Analysis of the Characteristics and Ideas of Ancient Urban Land-Use Based on GIS and an Algorithm: A Case Study of Chang’an City in the Sui and Tang DynastiesChen, Siliang;Dong, Yue;Chen, Xiangyu;Xu, Xinyue;Gong, Jiangbo
doi: 10.3390/rs15122962pmid: N/A
As ancient cities are spaces that represent the development of civilization, it is worth exploring and studying their characteristics and conceptions of land use. In this regard, the focus has turned to the issue of how to achieve the efficient mining of massive urban remote sensing data through human–computer collaboration. In this paper, a new intelligent method of analyzing urban land use characteristics and their cultural significance is proposed; it is feasible, effective, accurate, manageable, and portable. The method is based on a geographic information system (GIS) and a specific algorithm. The city plan was calibrated with the help of satellite remote sensing images and sites.
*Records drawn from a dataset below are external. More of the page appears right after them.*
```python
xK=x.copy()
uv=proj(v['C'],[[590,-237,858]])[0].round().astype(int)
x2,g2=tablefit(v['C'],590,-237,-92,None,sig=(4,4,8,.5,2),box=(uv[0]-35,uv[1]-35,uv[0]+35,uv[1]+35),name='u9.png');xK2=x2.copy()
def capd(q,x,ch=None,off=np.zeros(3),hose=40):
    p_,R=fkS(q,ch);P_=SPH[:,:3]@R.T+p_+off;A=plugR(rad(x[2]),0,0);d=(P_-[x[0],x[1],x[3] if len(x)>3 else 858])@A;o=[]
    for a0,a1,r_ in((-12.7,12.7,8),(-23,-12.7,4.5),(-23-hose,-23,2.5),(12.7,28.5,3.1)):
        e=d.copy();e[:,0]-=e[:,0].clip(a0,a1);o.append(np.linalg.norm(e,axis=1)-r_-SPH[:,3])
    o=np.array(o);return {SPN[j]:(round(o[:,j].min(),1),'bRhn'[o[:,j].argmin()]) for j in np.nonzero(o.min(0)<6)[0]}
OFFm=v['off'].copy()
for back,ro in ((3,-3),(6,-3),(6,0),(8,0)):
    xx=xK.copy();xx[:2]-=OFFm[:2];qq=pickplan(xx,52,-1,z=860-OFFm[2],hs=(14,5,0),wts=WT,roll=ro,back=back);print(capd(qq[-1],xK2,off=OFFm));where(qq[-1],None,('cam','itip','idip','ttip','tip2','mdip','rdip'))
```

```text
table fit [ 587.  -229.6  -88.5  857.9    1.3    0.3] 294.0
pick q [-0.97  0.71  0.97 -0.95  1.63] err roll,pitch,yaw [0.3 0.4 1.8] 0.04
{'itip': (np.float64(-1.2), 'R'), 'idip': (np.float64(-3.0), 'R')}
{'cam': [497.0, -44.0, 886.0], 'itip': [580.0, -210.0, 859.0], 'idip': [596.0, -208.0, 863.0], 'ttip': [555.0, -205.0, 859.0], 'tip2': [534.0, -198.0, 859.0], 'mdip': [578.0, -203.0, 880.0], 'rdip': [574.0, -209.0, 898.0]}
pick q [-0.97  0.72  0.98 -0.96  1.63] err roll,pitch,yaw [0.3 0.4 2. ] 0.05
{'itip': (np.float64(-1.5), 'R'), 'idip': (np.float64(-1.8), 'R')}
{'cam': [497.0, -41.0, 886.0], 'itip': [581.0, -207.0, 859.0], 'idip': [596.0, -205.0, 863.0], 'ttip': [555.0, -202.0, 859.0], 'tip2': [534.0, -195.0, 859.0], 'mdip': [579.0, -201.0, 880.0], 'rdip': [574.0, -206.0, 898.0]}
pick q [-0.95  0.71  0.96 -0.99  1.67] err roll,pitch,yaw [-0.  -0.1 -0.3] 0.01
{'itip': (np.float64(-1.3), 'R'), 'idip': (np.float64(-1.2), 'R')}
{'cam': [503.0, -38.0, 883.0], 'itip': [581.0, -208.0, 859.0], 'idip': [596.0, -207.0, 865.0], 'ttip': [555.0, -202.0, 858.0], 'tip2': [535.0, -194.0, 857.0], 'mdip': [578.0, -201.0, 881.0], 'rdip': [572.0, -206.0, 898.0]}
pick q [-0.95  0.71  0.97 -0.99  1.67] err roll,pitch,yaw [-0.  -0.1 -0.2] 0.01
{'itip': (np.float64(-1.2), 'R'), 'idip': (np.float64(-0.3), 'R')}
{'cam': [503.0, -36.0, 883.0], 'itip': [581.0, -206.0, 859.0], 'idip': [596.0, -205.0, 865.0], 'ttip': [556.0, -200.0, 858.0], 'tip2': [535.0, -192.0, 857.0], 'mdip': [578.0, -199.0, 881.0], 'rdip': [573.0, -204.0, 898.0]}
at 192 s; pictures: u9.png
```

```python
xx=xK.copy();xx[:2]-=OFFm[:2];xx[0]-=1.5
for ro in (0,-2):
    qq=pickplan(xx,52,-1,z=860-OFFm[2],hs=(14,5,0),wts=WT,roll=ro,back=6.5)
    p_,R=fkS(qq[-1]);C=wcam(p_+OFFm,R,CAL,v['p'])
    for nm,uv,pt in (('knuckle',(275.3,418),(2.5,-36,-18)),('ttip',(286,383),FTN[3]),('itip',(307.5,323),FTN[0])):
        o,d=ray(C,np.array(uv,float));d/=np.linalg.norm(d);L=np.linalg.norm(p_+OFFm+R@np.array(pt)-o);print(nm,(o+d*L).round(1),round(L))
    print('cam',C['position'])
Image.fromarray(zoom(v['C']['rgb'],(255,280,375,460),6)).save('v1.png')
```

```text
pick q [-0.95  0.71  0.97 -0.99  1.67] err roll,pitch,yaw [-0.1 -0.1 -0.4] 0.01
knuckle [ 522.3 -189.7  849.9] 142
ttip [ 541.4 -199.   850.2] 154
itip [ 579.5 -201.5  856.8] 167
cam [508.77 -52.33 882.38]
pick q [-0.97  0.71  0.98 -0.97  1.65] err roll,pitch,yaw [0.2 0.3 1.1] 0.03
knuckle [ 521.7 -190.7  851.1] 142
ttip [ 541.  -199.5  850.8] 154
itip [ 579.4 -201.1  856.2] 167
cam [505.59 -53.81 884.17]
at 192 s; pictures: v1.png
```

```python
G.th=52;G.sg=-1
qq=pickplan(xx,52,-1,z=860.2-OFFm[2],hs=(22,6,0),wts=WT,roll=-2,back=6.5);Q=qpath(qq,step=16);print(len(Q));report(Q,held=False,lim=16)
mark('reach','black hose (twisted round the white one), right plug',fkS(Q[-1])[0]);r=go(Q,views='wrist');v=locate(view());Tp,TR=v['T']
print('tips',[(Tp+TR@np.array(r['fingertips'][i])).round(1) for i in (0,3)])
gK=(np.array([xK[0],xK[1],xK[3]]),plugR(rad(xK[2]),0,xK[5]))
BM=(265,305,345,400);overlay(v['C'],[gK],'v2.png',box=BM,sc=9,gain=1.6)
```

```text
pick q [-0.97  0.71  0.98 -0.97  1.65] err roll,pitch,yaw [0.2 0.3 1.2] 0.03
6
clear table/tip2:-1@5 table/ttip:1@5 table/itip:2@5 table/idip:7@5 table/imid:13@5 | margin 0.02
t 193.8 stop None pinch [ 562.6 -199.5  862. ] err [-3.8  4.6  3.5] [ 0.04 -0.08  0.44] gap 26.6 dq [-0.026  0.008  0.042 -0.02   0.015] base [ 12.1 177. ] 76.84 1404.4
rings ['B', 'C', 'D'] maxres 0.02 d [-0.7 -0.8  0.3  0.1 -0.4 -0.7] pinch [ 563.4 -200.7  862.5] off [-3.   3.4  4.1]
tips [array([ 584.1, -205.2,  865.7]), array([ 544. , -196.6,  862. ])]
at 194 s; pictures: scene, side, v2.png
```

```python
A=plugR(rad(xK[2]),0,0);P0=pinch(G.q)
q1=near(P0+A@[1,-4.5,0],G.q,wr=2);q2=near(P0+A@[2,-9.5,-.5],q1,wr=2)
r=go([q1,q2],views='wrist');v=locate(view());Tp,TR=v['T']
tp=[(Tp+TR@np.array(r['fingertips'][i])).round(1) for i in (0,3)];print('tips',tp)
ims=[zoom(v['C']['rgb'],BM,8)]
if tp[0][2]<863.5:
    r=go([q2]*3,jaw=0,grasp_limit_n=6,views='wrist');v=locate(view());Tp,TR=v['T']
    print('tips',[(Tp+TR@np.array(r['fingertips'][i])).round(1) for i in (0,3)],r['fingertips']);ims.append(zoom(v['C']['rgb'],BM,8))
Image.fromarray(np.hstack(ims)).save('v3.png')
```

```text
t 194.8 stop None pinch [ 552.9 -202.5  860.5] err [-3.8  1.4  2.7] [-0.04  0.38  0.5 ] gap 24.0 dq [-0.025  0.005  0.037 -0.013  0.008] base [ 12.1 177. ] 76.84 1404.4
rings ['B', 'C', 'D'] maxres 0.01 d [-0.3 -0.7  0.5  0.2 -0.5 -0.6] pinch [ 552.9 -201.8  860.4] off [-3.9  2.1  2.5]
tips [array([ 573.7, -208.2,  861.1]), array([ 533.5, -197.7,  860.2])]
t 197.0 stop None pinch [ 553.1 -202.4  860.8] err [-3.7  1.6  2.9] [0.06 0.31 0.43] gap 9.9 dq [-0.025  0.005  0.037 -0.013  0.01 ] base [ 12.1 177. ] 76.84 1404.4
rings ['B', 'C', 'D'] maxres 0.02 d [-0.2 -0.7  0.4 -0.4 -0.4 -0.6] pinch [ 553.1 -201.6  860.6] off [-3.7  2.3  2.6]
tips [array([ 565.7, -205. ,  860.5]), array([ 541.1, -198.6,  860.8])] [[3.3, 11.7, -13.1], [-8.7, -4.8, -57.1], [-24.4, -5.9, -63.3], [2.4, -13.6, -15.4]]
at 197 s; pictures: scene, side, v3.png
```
By constructing the “urban element area acquisition and analysis model”, various operations for areas in the city plan were realized, including an area value calculation, land use structure calculation, area modulus analysis, area ratio analysis between areas, and determination of the cultural significance of numbers and ratios. Taking the Sui and Tang dynasties capital city of Chang’an as an example, we found the existence of a set of urban planning techniques through area modulus (standard area units) for the first time; it took the market area as the modulus A and the area of Daxing Palace as the expanded modulus 2A, made the area of important areas in the city an integer multiplied by the modulus value (for example, the overall scope of the city is 100A, the rectangular urban area is 90A, and the small city area is 10A), and made the key values and numerical ratios have a cultural significance (such as 4.5, 5.5, 10, 25, 30, 100, 12:10, 1.618:1, 9:5, 45:1, 2:1), reflecting the planning and design concept of the capital city, into which the ancient Chinese deliberately integrated “number, shape and meaning”. In addition, we carried out supplementary verification with the Roman city of Timgad and the Japanese city of Heijo-kyo, discovering that they also have design methods for area planning. We believe that land use planning can better meet the practical needs of urban resource distribution. Compared with urban form design, it might have chronological precedence. By setting the area modulus and the modulus value of each area, the grid-shaped city achieves the rational distribution of land and the establishment of order in an efficient way, and this thought and operation method greatly contributed to the advancement of ancient civilizations.